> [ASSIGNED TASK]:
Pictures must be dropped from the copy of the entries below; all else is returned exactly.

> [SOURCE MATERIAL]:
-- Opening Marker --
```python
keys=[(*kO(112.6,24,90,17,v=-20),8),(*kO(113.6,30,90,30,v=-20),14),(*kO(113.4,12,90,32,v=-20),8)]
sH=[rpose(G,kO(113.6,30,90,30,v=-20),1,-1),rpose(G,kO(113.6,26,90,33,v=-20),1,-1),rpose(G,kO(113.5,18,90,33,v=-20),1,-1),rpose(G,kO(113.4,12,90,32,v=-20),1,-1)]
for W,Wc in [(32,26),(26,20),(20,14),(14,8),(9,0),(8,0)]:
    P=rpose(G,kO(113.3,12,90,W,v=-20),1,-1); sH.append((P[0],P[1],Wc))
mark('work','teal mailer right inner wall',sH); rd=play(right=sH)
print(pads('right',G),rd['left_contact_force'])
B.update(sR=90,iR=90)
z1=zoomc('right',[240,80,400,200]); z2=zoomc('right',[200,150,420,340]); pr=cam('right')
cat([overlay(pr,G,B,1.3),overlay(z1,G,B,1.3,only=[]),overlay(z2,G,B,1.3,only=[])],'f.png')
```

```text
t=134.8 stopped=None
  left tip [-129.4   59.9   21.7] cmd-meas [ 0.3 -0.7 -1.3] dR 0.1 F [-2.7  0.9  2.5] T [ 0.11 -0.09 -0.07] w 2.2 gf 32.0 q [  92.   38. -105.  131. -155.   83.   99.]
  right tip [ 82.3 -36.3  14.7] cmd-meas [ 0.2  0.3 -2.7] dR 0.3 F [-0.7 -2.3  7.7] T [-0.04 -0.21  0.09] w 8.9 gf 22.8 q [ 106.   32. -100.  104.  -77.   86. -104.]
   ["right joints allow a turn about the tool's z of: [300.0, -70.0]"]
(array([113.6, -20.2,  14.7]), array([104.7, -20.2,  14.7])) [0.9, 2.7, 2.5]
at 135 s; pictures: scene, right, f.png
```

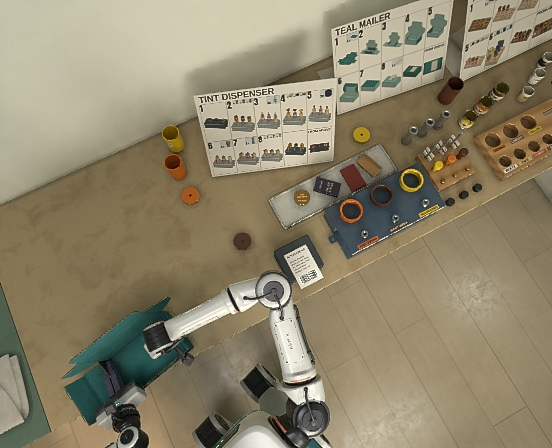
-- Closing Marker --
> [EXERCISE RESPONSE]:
```python
keys=[(*kO(112.6,24,90,17,v=-20),8),(*kO(113.6,30,90,30,v=-20),14),(*kO(113.4,12,90,32,v=-20),8)]
sH=[rpose(G,kO(113.6,30,90,30,v=-20),1,-1),rpose(G,kO(113.6,26,90,33,v=-20),1,-1),rpose(G,kO(113.5,18,90,33,v=-20),1,-1),rpose(G,kO(113.4,12,90,32,v=-20),1,-1)]
for W,Wc in [(32,26),(26,20),(20,14),(14,8),(9,0),(8,0)]:
    P=rpose(G,kO(113.3,12,90,W,v=-20),1,-1); sH.append((P[0],P[1],Wc))
mark('work','teal mailer right inner wall',sH); rd=play(right=sH)
print(pads('right',G),rd['left_contact_force'])
B.update(sR=90,iR=90)
z1=zoomc('right',[240,80,400,200]); z2=zoomc('right',[200,150,420,340]); pr=cam('right')
cat([overlay(pr,G,B,1.3),overlay(z1,G,B,1.3,only=[]),overlay(z2,G,B,1.3,only=[])],'f.png')
```

```text
t=134.8 stopped=None
  left tip [-129.4   59.9   21.7] cmd-meas [ 0.3 -0.7 -1.3] dR 0.1 F [-2.7  0.9  2.5] T [ 0.11 -0.09 -0.07] w 2.2 gf 32.0 q [  92.   38. -105.  131. -155.   83.   99.]
  right tip [ 82.3 -36.3  14.7] cmd-meas [ 0.2  0.3 -2.7] dR 0.3 F [-0.7 -2.3  7.7] T [-0.04 -0.21  0.09] w 8.9 gf 22.8 q [ 106.   32. -100.  104.  -77.   86. -104.]
   ["right joints allow a turn about the tool's z of: [300.0, -70.0]"]
(array([113.6, -20.2,  14.7]), array([104.7, -20.2,  14.7])) [0.9, 2.7, 2.5]
at 135 s; pictures: scene, right, f.png
```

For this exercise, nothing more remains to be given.